Transition team named to tackle change to separate councils

Council Chair Kevin Naquin, right, and Bruce Conque are both members of the new transition team. Photo by Travis Gauthier

The gist: Two separate councils will govern Lafayette Consolidated Government starting in 2020, following Saturday’s vote. A four-member council liaison team will convene to cut through the weedy details.

More councils, more problems. Or so the saying goes. The reality is the team could tackle a swath of issues on its way to untangling a complicated government contraption, not the least of which would be dealing with shared administrative functions. The team’s agenda isn’t yet defined, Councilman Bruce Conque tells me, but broadly speaking it’s tasked with paving an orderly path for transition. That begins with prepping the paperwork necessary to allow candidates to qualify and run for parish or city council seats in 2019. The new councils will get to governing in 2020.

The team is comprised of the charter amendments’ core proponents on the council. Council Chairman Kevin Naquin appointed himself, Conque, Jay Castille and Kenneth Boudreaux to the transition team. Castille and Conque authored and pushed the amendments through the council.

Divvying up the budget pie won’t always be straight-forward.

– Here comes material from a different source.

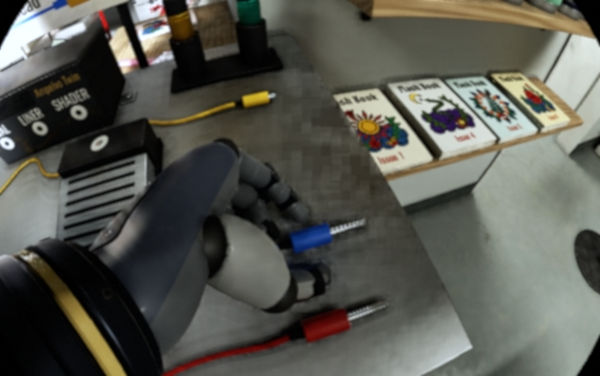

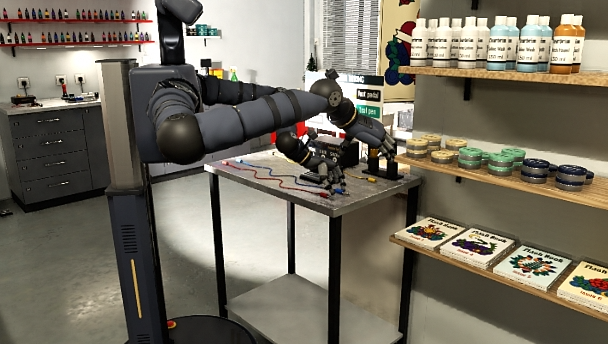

That’s what Mayor-President Joel Robideaux didn’t like in the proposition, when he groused that the parallel councils could deadlock. The transition team won’t necessarily be tasked with sorting out who pays for what; that’s an issue to be tackled at budget time. But in preparing the budget in 2019, the last city-parish council ever will need to produce a document that separate councils can work from. Some functions are easy to figure out. The city council, for instance, has sole purview over the Lafayette Police Department. Easy peasy. But others, like the $5.6 million consolidated government spends on its IT department, will be stickier. The city pays 87 percent of that cost, the parish pays 13 percent; each share is determined by sales tax receipts. Public Works, the largest consolidated agency, could present the biggest challenge.

There are 25 different methods to determine who pays what. And you thought splitting restaurant checks was frustrating. The methods, called allocation formulas, are determined by a contractor, but the council (later councils) approve them in the budget process. Soon to come, the government equivalent of “I only ordered a salad.”

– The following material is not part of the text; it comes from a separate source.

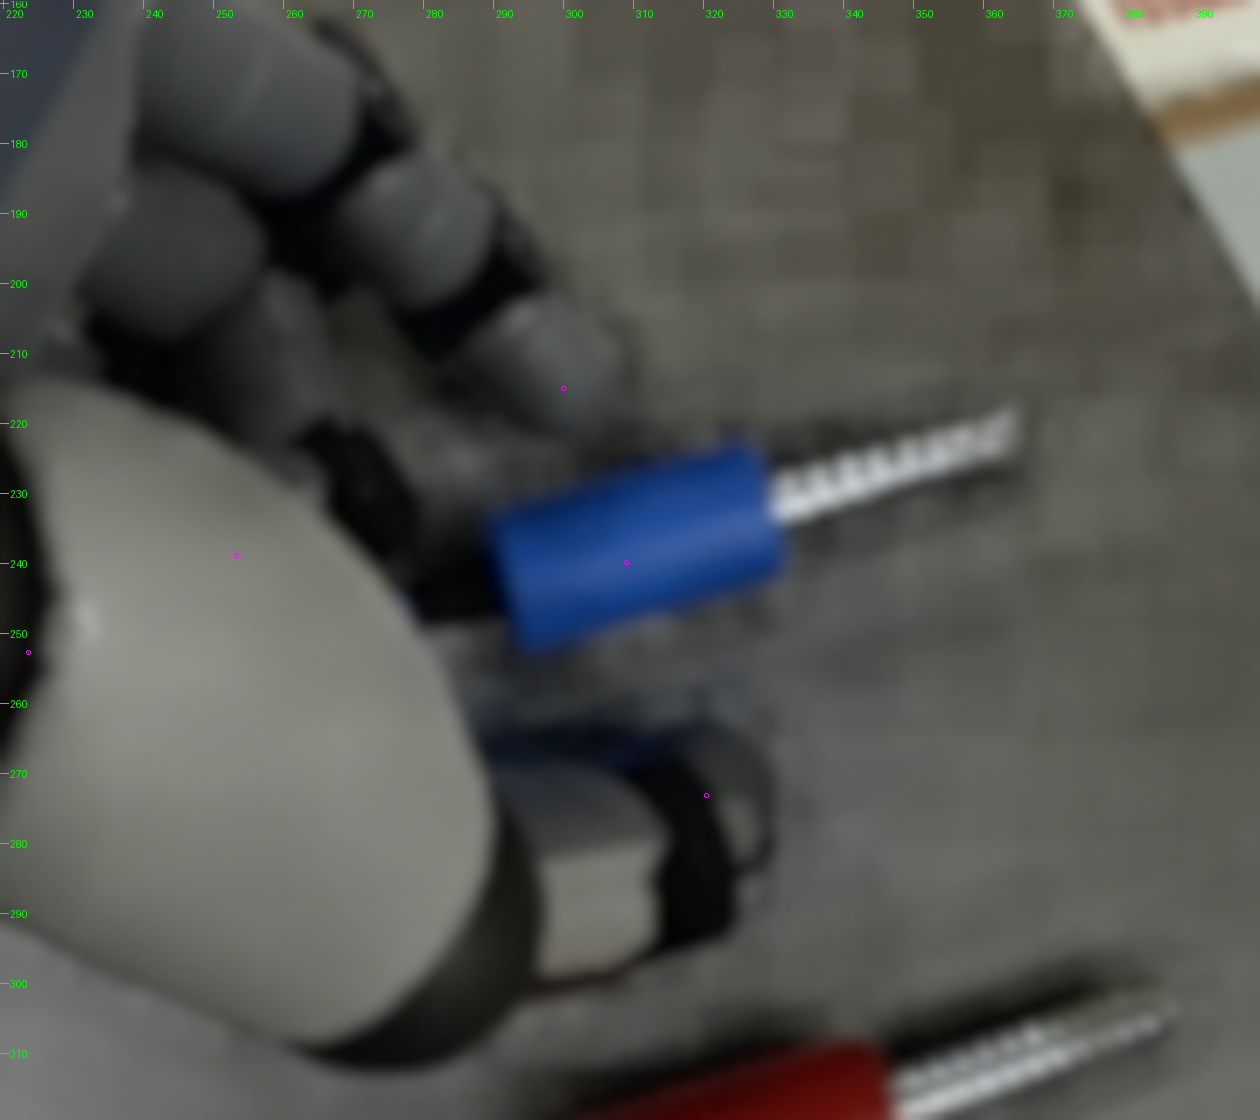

It’s nothing that’s not solvable,” Conque says of the complications ahead. Given the holiday season, the team likely won’t meet until 2019.

What to watch for: Candidates. Four incumbent council members — Liz Hebert, Bruce Conque, Pat Lewis and Nanette Cook — can run for either council. Conque has already declared to run for city council. Naquin has one term left and can spend it on the parish council only, given his residence outside of city limits. With Boudreaux, Castille, Jared Bellard and William Theriot all termed out, there will be at least five open races, most of which will likely be for parish council seats.